It might be the only congressional debate the Third District gets, and the Chamber of Commerce crowd was going to make the most of it.
They booed, they hissed, they cheered and they generally flouted the multipoint code of conduct the TwinWest Chamber of Commerce had optimistically posted on every table before the $60-a-plate debate Tuesday between Republican incumbent U.S. Rep. Erik Paulsen and Democratic challenger Dean Phillips.
But for Paul Alan Fogelberg, one of 256 people who snagged a ticket to the debate, the choice before him was deathly serious, and neither candidate told him what he was hoping to hear.
In the space of a single short debate, no candidate really could.
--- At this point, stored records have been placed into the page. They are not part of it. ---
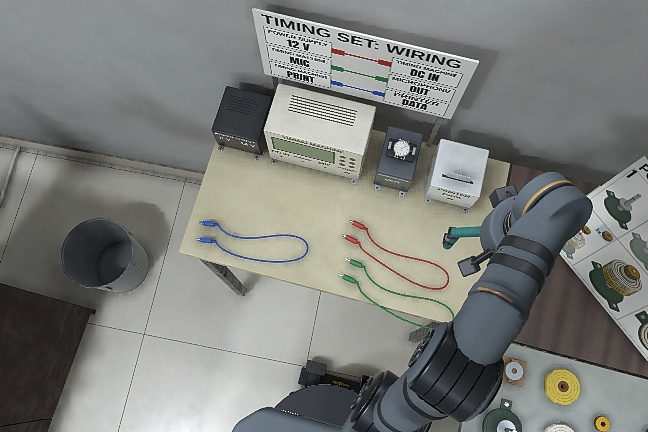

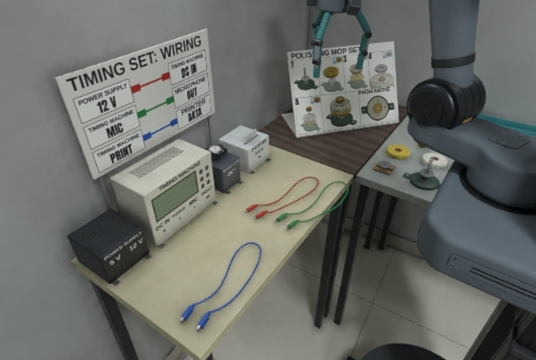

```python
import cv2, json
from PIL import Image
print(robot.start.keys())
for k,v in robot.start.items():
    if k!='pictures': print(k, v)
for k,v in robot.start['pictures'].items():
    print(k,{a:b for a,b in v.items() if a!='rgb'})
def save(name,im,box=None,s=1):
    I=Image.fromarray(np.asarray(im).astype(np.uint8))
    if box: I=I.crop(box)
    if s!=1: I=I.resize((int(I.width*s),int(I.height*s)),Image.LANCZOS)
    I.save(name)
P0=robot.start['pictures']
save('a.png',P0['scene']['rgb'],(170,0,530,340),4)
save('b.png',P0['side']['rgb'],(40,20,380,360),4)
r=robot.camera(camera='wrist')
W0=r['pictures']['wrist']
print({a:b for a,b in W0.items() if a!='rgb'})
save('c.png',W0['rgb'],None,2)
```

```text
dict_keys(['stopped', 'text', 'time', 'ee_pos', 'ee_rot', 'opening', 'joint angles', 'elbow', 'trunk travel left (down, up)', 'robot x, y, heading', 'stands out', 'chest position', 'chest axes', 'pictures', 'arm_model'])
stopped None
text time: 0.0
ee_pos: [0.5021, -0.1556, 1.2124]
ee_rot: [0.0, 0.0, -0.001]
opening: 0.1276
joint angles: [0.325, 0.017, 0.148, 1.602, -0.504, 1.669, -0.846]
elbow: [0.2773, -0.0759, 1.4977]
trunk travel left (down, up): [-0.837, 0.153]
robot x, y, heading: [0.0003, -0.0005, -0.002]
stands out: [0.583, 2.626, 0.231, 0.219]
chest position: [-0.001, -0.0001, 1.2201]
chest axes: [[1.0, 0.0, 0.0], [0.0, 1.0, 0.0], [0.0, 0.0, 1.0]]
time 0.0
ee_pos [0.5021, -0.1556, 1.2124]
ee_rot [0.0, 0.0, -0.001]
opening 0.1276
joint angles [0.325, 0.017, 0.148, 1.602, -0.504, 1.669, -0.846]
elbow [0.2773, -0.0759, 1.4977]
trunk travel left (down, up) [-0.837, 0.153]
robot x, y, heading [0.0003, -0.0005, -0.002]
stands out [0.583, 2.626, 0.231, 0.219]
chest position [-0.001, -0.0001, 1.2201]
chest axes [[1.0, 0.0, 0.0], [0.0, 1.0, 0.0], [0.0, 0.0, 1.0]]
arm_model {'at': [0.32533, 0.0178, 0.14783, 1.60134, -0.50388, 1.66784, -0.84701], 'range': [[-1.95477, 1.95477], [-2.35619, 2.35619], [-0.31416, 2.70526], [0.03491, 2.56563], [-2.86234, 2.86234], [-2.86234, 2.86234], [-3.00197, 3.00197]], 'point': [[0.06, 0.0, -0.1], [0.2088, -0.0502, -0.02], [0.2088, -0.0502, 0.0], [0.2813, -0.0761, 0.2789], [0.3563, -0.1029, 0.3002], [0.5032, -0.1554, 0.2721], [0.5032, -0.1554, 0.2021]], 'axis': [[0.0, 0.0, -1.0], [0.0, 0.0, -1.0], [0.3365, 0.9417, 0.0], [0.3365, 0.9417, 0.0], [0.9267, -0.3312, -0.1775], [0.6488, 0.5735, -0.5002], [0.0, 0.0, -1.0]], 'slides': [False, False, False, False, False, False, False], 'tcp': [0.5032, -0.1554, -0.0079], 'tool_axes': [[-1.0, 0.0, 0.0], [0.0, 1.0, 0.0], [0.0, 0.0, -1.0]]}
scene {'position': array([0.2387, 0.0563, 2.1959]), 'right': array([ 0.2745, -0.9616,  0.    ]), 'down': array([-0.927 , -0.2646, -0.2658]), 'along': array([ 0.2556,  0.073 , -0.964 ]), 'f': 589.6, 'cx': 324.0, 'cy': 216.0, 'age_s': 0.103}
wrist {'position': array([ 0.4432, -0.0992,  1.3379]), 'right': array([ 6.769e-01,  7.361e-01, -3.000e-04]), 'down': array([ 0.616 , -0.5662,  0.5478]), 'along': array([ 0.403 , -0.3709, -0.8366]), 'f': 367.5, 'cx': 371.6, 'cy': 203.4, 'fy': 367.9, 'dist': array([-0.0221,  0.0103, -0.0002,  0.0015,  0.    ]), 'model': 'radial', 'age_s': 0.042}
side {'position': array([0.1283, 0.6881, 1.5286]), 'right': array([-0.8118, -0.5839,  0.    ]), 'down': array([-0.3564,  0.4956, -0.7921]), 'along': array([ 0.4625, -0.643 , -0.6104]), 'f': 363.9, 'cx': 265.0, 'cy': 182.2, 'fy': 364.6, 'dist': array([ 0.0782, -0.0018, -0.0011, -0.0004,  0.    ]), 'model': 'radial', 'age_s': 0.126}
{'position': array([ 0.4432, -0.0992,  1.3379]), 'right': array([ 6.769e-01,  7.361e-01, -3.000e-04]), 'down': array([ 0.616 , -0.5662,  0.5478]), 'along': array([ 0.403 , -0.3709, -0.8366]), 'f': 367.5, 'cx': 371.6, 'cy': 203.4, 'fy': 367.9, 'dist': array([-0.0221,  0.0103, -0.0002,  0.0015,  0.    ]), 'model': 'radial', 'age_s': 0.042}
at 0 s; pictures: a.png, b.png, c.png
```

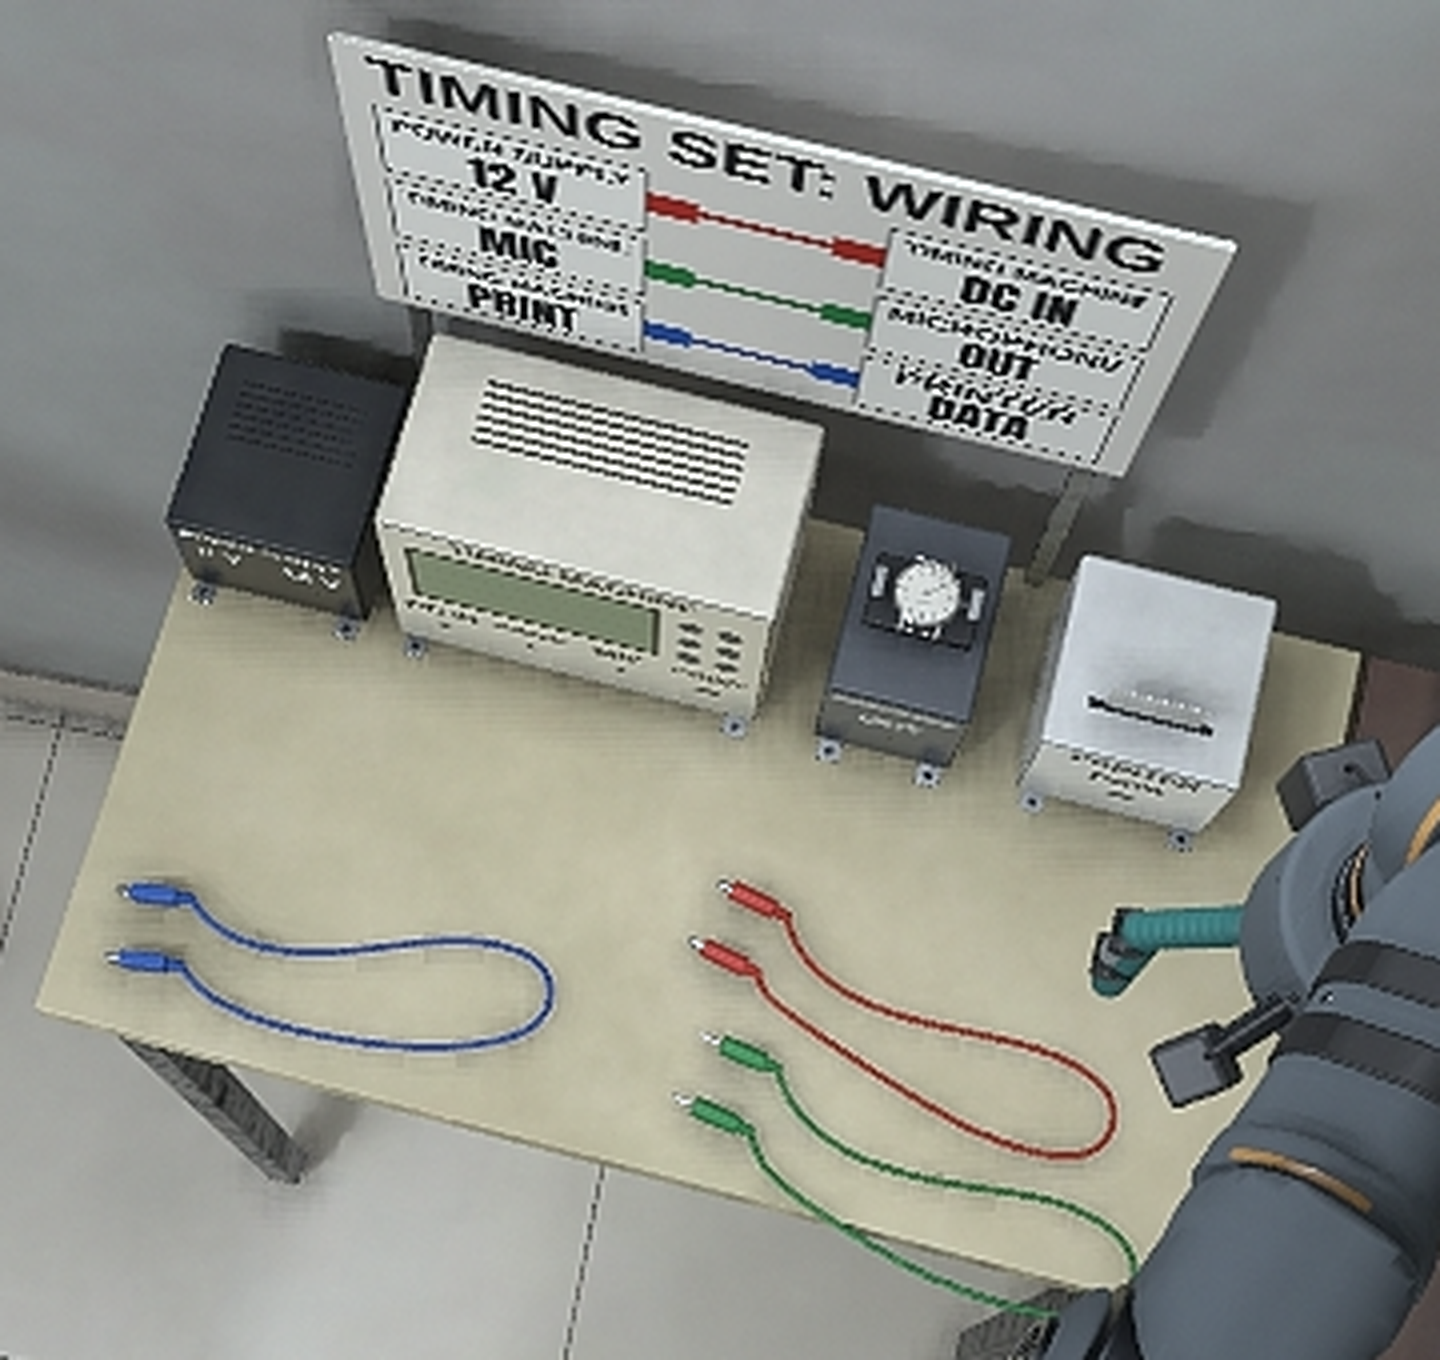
"I have a terminal illness," said Fogelberg, who's met with both candidates to urge more research funding for pulmonary fibrosis, the rare, chronic and progressive lung disease from which he suffers. "My health care costs are through the roof. And neither one of them said anything to me about how they're going to address my ability to pay my doctors next month. In this kind of a forum, there's too many one-liners and platitudes."
If there's another debate — and both candidates now say they're willing to go a few more rounds — maybe there will be time to talk about health care policy in depth, or immigration policy, or jobs. Who knows, the audience might get to ask a few questions of their own.
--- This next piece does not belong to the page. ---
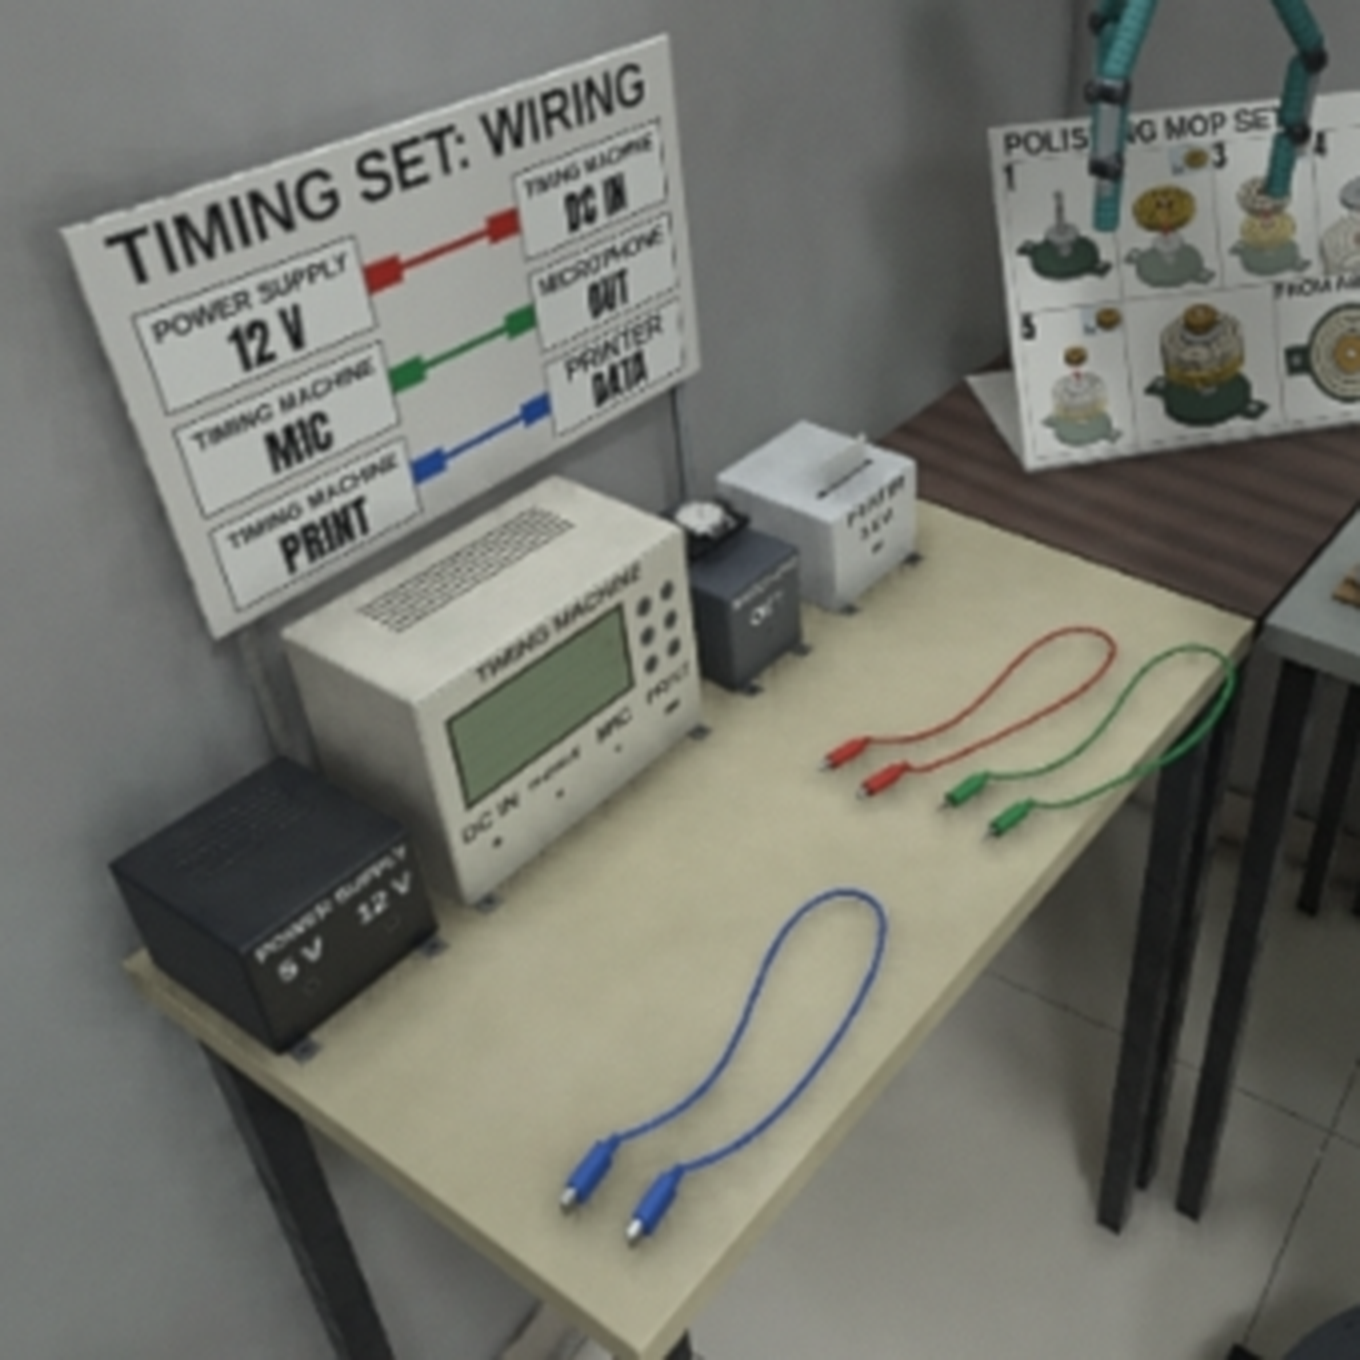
But when the sun rose on Tuesday, most in the district thought this debate was the only one they were going to get — and it wasn't even being held in the Third District. The TwinWest Chamber of Commerce hosts a candidate debate every election year, and charges nonmembers the $60 a head for lunch and a show.
This year, 60 of the heads in the audience got in free thanks to Michael Sweeney, a businessman, TwinWest chamber member and past president of Steinway Musical Instruments. He bought dozens of tickets for the event and offered them up for free, first-come, first-serve, online.